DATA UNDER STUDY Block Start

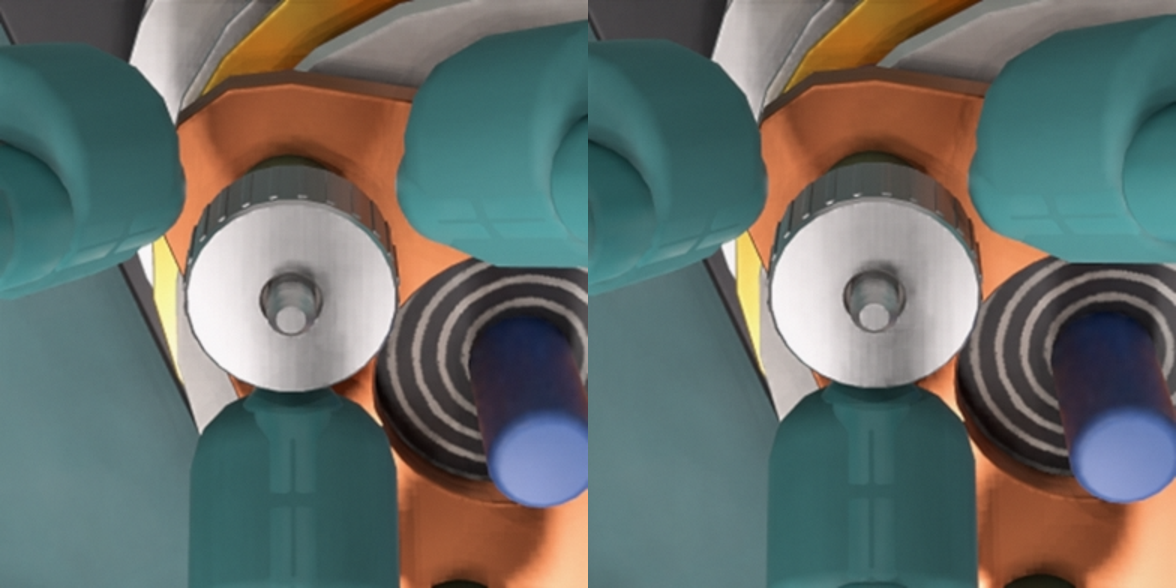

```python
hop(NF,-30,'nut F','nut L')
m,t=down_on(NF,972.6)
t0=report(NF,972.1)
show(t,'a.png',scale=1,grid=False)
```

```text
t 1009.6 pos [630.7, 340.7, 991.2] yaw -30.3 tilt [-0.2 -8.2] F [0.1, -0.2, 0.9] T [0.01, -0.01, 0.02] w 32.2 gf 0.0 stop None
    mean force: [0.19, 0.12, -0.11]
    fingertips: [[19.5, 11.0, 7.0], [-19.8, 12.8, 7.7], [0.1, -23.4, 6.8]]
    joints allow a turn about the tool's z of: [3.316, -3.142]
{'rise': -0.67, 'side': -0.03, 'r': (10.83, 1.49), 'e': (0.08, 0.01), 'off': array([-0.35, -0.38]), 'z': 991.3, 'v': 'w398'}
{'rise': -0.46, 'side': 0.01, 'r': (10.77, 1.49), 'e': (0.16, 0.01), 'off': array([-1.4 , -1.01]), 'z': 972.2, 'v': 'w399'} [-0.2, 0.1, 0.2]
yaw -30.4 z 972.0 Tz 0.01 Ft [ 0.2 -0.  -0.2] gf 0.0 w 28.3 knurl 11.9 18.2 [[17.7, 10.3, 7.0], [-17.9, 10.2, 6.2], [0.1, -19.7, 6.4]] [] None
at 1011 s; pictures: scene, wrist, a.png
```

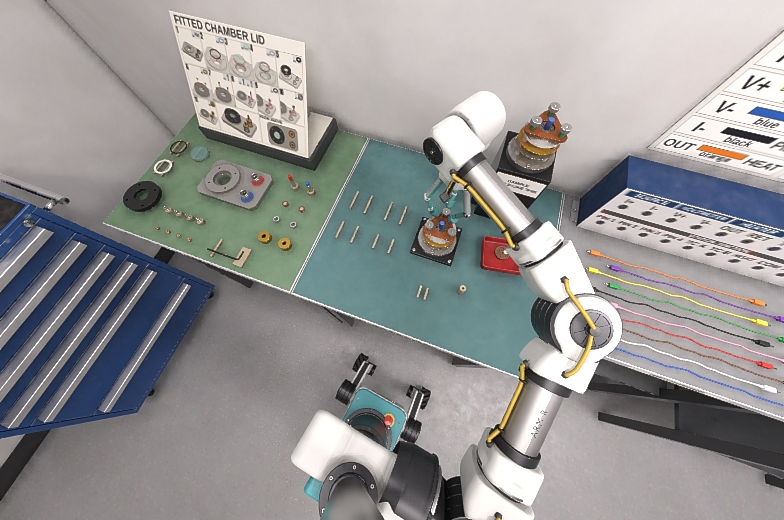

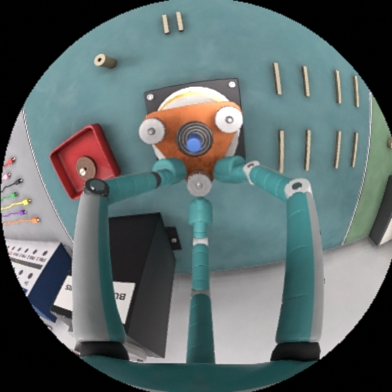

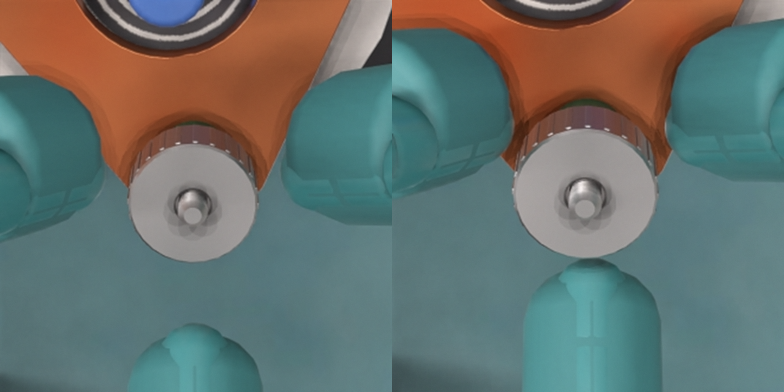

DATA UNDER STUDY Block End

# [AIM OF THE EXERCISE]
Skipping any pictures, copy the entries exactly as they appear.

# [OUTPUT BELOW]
```python
hop(NF,-30,'nut F','nut L')
m,t=down_on(NF,972.6)
t0=report(NF,972.1)
show(t,'a.png',scale=1,grid=False)
```

```text
t 1009.6 pos [630.7, 340.7, 991.2] yaw -30.3 tilt [-0.2 -8.2] F [0.1, -0.2, 0.9] T [0.01, -0.01, 0.02] w 32.2 gf 0.0 stop None
    mean force: [0.19, 0.12, -0.11]
    fingertips: [[19.5, 11.0, 7.0], [-19.8, 12.8, 7.7], [0.1, -23.4, 6.8]]
    joints allow a turn about the tool's z of: [3.316, -3.142]
{'rise': -0.67, 'side': -0.03, 'r': (10.83, 1.49), 'e': (0.08, 0.01), 'off': array([-0.35, -0.38]), 'z': 991.3, 'v': 'w398'}
{'rise': -0.46, 'side': 0.01, 'r': (10.77, 1.49), 'e': (0.16, 0.01), 'off': array([-1.4 , -1.01]), 'z': 972.2, 'v': 'w399'} [-0.2, 0.1, 0.2]
yaw -30.4 z 972.0 Tz 0.01 Ft [ 0.2 -0.  -0.2] gf 0.0 w 28.3 knurl 11.9 18.2 [[17.7, 10.3, 7.0], [-17.9, 10.2, 6.2], [0.1, -19.7, 6.4]] [] None
at 1011 s; pictures: scene, wrist, a.png
```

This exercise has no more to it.